Он окончательно утратил своё лицо. Произошло то, что он, презиравший смерть, ещё несколько часов и помыслить себе не мог.
— Дохлым псом ты будешь, — Атаман ткнул его стволом пистолета в лоб. Погладил пальцем спусковой крючок. И убрал пистолет. Хотя и очень хотел пустить в лоб этому существу пулю.
Зевс выключил видеомагнитофон и покачал головой.
— Мне кажется, у Атамана слишком много личного. Это мешает работе.
— Иногда мешает. Иногда помогает, — сказал Глеб. — У Атамана немало накопилось счётов к этим подонкам. В Наурской боевики вырезали семью его брата-казака… Труп возили по селу, привязав к трактору… Мы не роботы. Когда кончается личное, мы превращаемся в обычных убийц. Должно быть, ощущение справедливости.
— Ладно, — отмахнулся Зевс. — Отставить философию. Ты понял, о чем говорил Актов?
— Он исполнил заказ на взрыв какой-то лаборатории. Скорее всего, это Ищенко.

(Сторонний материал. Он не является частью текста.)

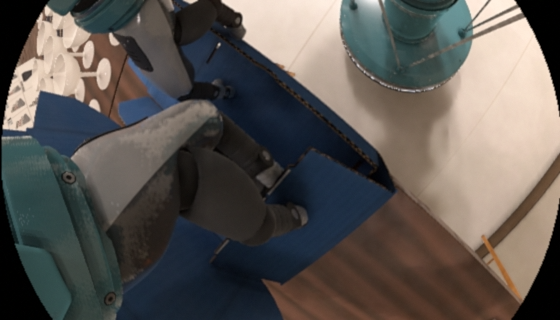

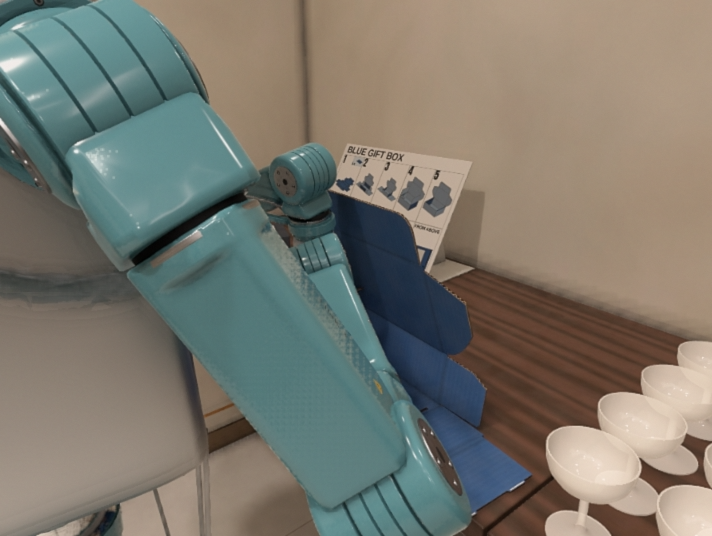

— Правильно. Неожиданно пересеклись разработки «Зелёная книга» и «Полынь».
— Виктор…
— На имя не обращай внимания. Серая шляпа. Невзрачный тип. Человек без лица… Кто это, Глеб?
— «Вервольф»!
— Точно. Он. Оборотень…
— И что теперь?
— Пока ничего. Отдыхай, Глеб. Ты заслужил… По ласковому тону Зевса Глеб понял, что отдохнуть ему не дадут.

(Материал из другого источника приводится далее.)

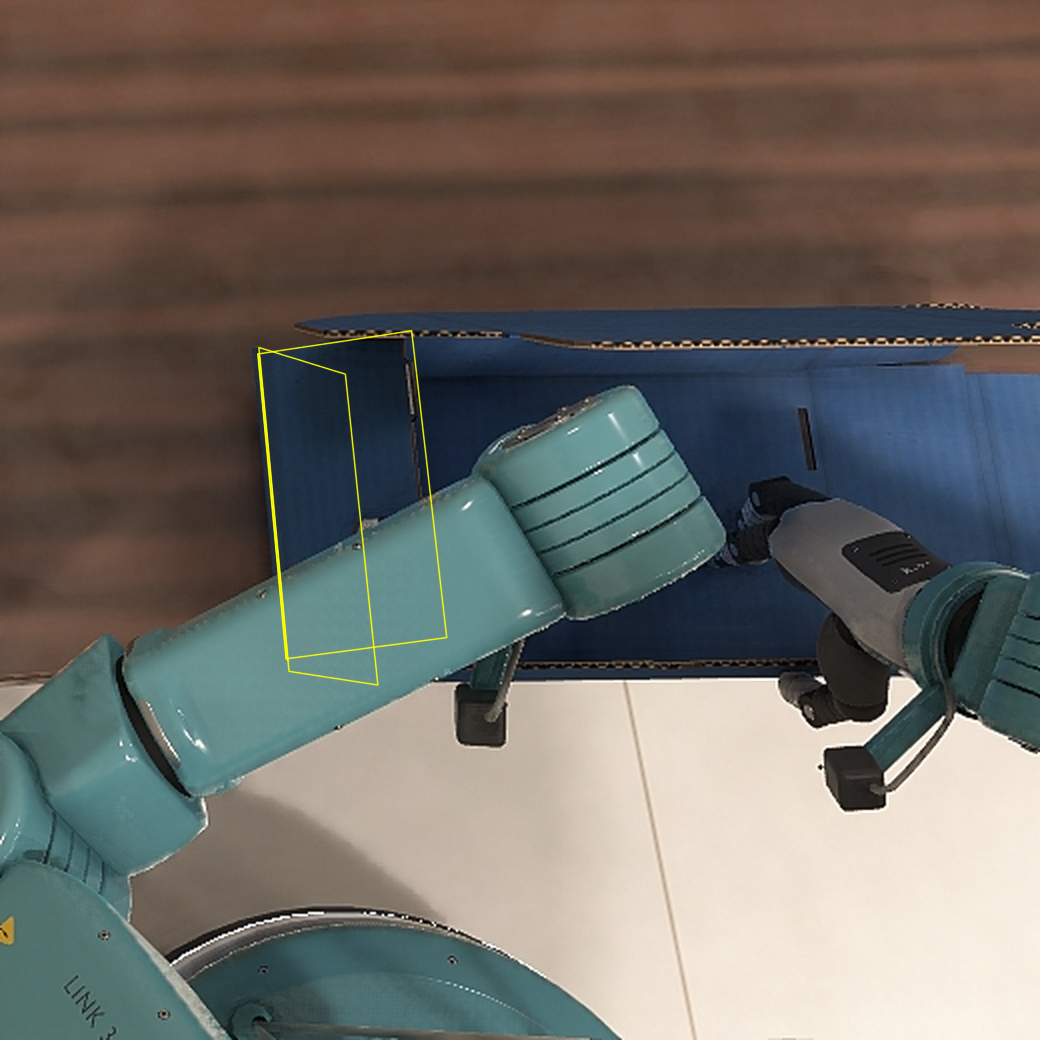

Санин не умел ездить на метро. Это было для него пыткой. Особенно в час пик. Особенно сегодня. Состояние у него было нервозное. Не хватало воздуха, и от этого сердце тревожно сжималось, а потом колотило молотом. На душе лежала холодная лягушка. Белидзе… Как все неожиданно, глупо… Смерть всегда приходит неожиданно… Но Белидзе — жизнелюб, с искромётным чувством юмора, душа любой компании — наглотался таблеток… Почему? На финишной прямой, когда им предстояло порвать ленточку и взять приз. Может быть, просто сошёл с ума? Не выдержал обрушившегося счастья? Или давно точила его проклятая ржа, разъедала нервы все годы, тянувшиеся беспросветно, без какого-либо намёка на лучшее будущее. Все было посвящено изнурительной работе, в которой он забывался, как алкоголик забывается в вине? Неясно все… И жутко…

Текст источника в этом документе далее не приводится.